Two hundred turkeys should be followed by four or five active lads, or young men, to keep them together, and at their duty. One turkey will destroy as many worms, as five men could do in the same period of time; but it seems that tobacco worms are not the natural food of turkeys; and they are prone to break out of the field, and escape to the woods or pastures in search of grasshoppers, which they greatly prefer to tobacco worms, for breakfast. However, if kept amongst the tobacco, they commit terrible ravages amongst the worms, and will eat until they are filled up to the throat. When they cease eating worms, they are to be driven back to the coop, and shut up, where they must have plenty of water, and a peck of corn to a hundred turkeys. If they get no corn, and are forced to live on tobacco worms only, they droop, become sickly, and would doubtlessly die. In the evening, they are again driven to the field, and treated again in the same manner as in the morning.
The tobacco worm, is of a bright green colour, with a series of rings or circles round its body. I have seen them as large as a man’s longest finger. I was never able to discover in what manner they originate. They certainly do not change into a butterfly as some other worms do; and I could never perceive that they deposite eggs anywhere. I am of opinion that there is something in the very nature of the tobacco plant, which produces these nauseous reptiles, for they are too large, when at full growth, to be ranked with insects.

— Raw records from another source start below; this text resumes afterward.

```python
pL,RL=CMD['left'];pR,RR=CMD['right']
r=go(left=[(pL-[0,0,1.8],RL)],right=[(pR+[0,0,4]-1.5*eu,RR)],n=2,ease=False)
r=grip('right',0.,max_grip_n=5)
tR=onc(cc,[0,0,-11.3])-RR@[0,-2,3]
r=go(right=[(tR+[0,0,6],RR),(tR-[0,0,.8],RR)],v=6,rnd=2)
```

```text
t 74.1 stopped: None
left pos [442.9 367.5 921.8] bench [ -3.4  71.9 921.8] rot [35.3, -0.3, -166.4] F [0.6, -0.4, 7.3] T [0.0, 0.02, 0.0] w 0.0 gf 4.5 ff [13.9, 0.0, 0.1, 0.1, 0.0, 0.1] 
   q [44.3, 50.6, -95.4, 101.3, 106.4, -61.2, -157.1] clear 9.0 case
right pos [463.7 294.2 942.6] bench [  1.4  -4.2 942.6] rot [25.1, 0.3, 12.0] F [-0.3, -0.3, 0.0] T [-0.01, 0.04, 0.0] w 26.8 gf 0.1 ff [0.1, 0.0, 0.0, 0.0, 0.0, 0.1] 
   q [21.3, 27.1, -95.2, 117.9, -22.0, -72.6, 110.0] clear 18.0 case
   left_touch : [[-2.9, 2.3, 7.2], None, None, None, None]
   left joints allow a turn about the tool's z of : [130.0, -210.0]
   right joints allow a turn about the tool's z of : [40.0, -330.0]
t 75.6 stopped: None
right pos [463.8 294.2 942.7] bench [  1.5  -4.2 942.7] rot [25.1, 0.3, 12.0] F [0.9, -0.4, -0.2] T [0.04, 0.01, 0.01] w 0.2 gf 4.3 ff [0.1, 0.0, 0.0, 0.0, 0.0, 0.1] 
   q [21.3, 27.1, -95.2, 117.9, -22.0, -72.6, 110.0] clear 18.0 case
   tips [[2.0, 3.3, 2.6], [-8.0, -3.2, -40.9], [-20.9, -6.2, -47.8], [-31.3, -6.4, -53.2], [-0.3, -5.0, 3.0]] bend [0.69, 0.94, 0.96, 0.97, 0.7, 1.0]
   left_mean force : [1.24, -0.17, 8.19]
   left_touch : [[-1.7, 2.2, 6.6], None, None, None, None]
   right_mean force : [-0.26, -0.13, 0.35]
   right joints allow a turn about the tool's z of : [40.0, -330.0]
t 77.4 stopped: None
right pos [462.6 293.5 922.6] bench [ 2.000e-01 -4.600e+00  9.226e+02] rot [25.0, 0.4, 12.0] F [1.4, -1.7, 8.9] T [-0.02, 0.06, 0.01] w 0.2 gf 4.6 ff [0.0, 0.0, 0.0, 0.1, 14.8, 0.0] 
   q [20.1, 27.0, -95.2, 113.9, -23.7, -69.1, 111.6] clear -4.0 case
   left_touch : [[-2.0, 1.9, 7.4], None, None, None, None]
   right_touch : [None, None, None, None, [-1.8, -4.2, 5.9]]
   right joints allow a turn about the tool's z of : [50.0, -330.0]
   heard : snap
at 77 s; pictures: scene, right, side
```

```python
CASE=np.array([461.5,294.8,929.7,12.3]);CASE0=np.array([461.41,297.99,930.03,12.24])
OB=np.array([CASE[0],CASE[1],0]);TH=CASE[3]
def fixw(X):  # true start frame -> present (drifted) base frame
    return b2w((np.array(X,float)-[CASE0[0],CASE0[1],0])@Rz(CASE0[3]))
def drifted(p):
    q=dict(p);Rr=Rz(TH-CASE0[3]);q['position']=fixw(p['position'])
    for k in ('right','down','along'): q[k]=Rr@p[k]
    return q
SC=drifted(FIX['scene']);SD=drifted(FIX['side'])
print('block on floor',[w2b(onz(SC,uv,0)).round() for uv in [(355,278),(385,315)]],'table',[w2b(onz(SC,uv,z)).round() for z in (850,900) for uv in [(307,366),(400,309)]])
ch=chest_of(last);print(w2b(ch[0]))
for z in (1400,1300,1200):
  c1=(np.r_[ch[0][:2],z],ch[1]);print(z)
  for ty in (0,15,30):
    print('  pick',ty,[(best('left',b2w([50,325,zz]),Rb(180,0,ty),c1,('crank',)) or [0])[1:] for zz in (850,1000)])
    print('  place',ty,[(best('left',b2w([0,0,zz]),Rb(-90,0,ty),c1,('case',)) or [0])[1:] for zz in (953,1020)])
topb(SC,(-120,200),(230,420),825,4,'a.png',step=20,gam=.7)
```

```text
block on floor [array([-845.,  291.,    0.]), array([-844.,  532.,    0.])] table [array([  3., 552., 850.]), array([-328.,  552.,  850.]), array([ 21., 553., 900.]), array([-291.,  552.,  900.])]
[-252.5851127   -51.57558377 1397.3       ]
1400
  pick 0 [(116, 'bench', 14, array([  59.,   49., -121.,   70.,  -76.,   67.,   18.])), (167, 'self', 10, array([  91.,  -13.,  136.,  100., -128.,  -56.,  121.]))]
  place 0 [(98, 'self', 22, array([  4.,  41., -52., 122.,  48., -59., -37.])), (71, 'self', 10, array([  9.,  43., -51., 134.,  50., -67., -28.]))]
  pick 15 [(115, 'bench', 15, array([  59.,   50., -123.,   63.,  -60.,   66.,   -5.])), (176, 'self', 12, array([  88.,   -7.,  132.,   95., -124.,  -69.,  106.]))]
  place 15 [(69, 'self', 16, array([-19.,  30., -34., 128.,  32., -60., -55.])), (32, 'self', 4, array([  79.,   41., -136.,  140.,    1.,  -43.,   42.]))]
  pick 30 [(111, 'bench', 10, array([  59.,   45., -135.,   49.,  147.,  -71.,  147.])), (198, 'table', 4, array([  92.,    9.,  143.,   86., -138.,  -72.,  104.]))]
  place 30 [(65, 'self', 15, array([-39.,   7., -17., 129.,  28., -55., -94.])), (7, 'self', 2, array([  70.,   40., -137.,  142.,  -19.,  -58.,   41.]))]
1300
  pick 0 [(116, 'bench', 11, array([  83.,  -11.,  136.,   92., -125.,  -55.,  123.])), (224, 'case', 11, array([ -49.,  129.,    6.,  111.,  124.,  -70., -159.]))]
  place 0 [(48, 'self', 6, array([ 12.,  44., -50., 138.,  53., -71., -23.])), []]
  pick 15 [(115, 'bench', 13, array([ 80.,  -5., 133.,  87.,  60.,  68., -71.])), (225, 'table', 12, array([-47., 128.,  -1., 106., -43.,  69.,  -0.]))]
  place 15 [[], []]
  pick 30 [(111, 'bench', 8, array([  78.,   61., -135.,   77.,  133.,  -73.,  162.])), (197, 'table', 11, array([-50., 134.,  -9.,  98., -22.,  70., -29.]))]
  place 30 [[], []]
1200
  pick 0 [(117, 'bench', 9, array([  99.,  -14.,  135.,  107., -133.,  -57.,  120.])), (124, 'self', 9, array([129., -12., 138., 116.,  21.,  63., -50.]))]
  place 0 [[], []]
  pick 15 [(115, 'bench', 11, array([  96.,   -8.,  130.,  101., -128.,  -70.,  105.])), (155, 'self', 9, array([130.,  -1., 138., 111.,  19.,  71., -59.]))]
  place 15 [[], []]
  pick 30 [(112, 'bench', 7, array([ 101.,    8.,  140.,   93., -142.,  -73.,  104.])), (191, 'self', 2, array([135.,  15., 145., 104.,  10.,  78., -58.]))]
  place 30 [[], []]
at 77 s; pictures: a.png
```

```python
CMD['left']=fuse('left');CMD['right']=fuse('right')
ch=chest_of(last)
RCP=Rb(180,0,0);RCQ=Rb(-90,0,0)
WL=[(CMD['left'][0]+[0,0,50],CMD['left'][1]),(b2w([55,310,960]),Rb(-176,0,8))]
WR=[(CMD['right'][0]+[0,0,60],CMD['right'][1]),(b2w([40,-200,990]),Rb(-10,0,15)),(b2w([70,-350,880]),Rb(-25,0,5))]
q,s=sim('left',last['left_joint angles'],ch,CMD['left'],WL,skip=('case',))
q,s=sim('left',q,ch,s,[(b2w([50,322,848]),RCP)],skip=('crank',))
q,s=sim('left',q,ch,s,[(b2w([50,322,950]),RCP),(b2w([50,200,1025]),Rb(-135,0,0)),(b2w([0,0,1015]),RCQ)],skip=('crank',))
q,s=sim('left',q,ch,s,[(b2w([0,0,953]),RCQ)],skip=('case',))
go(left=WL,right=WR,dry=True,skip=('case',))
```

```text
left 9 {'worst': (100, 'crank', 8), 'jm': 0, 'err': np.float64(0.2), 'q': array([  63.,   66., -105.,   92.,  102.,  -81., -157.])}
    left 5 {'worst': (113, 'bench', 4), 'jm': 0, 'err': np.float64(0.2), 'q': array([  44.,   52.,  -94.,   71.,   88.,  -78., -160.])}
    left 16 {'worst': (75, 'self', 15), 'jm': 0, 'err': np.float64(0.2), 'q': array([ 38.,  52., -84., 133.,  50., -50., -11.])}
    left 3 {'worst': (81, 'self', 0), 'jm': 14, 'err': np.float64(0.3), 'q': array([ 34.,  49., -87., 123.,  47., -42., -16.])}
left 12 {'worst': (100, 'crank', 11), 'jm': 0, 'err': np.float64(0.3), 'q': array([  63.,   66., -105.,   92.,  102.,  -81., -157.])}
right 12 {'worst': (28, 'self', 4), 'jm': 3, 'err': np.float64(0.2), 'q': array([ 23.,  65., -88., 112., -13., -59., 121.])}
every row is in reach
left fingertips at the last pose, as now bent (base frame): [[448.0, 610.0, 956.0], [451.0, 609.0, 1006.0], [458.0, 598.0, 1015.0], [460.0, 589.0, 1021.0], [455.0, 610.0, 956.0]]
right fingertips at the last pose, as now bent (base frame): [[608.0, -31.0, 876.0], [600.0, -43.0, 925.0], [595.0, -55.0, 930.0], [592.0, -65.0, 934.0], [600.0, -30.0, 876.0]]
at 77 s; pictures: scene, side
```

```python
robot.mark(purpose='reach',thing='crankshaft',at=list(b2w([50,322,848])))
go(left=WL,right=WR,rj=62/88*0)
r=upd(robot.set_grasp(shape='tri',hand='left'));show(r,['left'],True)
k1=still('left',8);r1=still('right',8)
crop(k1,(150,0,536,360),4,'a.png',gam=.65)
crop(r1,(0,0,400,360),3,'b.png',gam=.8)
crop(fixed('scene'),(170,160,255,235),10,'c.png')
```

In the month of August, the tobacco crop is laid by, as it is termed; which means that they cease working in the fields, for the purpose of destroying the weeds and grass; the plants having now become so large, as not to be injured by the under vegetation. Still, however, the worms continue their ravages, and it is necessary to employ all hands in destroying them. In this month, also, the tobacco is to be topped, if it has not been done before. When the plants have reached the height of two or three feet, according to the goodness of the soil, and the vigour of the growth, the top is to be cut off, to prevent it from going to seed. This topping, causes all the powers of the plant, which would be exhausted in the formation of flowers and seeds, to expand in leaves fit for use. After the tobacco is fully grown, which in some plants happens early in August, it is to be carefully watched, to see when it is ripe, or fit for cutting. The state of the plant is known by its colour, and by certain pale spots which appear on the leaves. It does not all arrive at maturity at the same time; and although some plants ripen early in August, others are not ripe before the middle of September. When the plants are cut down, they are laid on the ground for a short time, then taken up, and the stalks split open to facilitate the drying of the leaves. In this condition it is removed to the drying house, and there hung up under sheds, until it is fully dry. From thence it is removed into the tobacco house, and laid up in bulk, ready a stripping and manufacturing.